It is sometimes observed, that silver ought to be encouraged rather than gold, as being more conducive to the extension of bank circulation, from the greater difficulty and inconvenience which its greater bulk, compared with its value, occasions in the transportation of it. But bank circulation is desirable, rather as an auxiliary to, than as a substitute for, that of the precious metals, and ought to be left to its natural course. Artificial expedients to extend it, by opposing obstacles to the other, are, at least, not recommended by any very obvious advantages. And, in general, it is the safest rule to regulate every particular institution or object, according to the principles which, in relation to itself, appear the most sound. In addition to this, it may be observed, that the inconvenience of transporting either of the metals is sufficiently great to induce a preference of bank paper, whenever it can be made to answer the purpose equally well.
But, upon the whole, it seems to be most advisable, as has been observed, not to attach the unit exclusively to either of the metals; because this cannot be done effectually, without destroying the office and character of one of them as money, and reducing it to the situation of a mere merchandise; which, accordingly, at different times, has been proposed from different and very respectable quarters; but which would, probably, be a greater evil than occasional variations in the unit, from the fluctuations in the relative value of the metals; especially, if care be taken to regulate the proportion between them, with an eye to their average commercial value.
To annul the use of either of the metals as money, is to abridge the quantity of circulating medium, and is liable to all the objections which arise from a comparison of the benefits of a full, with the evils of a scanty circulation.

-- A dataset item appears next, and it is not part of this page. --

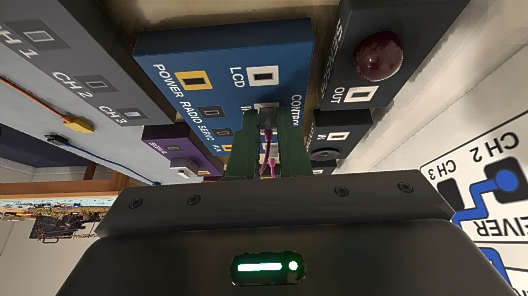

It is not a satisfactory answer to say, that none but the favored metal would, in this case, find its way into the country, as in that all balances must be paid. The practicability of this would, in some measure, depend on the abundance or scarcity of it in the country paying. Where there was but little, it either would not be procurable at all, or it would cost a premium to obtain it; which, in every case of a competition with others, in a branch of trade, would constitute a deduction from the profits of the party receiving. Perhaps, too, the embarrassments which such a circumstance might sometimes create, in the pecuniary liquidation of balances, might lead to additional efforts to find a substitute in commodities, and might so far impede the introduction of the metals. Neither could the exclusion of either of them be deemed, in other respects, favorable to commerce. It is often, in the course of trade, as desirable to possess the kind of money, as the kind of commodities, best adapted to a foreign market.
It seems, however, most probable, that the chief, if not the sole effect of such a regulation would be to diminish the utility of one of the metals. It could hardly prove an obstacle to the introduction of that which was excluded in the natural course of trade: because it would always command a ready sale, for the purpose of exportation to foreign markets. But such an effect, if the only one, is not to be regarded as a trivial inconvenience.

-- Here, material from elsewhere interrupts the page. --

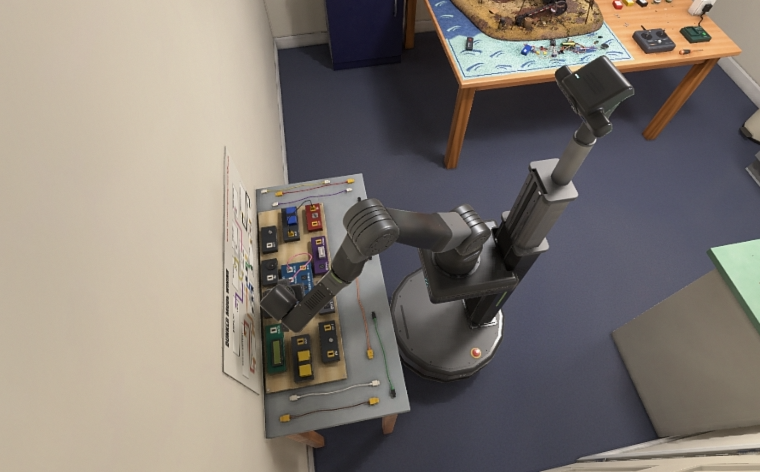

If, then, the unit ought not to be attached exclusively to either of the metals, the proportion which ought to subsist between them, in the coins, becomes a preliminary inquiry, in order to its proper adjustment. This proportion appears to be, in several views, of no inconsiderable moment.
One consequence of overvaluing either metal, in respect to the other, is the banishment of that which is undervalued. If two countries are supposed, in one of which the proportion of gold to silver is as 1 to 16, in the other as 1 to 15, gold being worth more, silver less, in one than in the other, it is manifest that, in their reciprocal payments, each will select that species which it values least, to pay to the other, where it is valued most. Besides this, the dealers in money will, from the same cause, often find a profitable traffic in an exchange of the metals between the two countries. And hence it would come to pass, if other things were equal, that the greatest part of the gold would be collected in one, and the greatest part of the silver in the other. The course of trade might, in some degree, counteract the tendency of the difference in the legal proportions, by the market value; but this is so far and so often influenced by the legal rates, that it does not prevent their producing the effect which is inferred. Facts, too, verify the inference: In Spain and England, where gold is rated higher than in other parts of Europe, there is a scarcity of silver; while it is found to abound in France and Holland, where it is rated higher, in proportion to gold, than in the neighboring nations. And it is continually flowing from Europe to China and the East Indies, owing to the comparative cheapness of it in the former, and dearness of it in the latter.
This consequence is deemed by some not very material; and there are even persons who, from a fanciful predilection to gold, are willing to invite it, even by a higher price. But general utility will best be promoted by a due proportion of both metals. If gold be most convenient in large payments, silver is best adapted to the more minute and ordinary circulation.
But it is to be suspected that there is another consequence more serious than the one which has been mentioned. This is the diminution of the total quantity of specie which a country would naturally possess.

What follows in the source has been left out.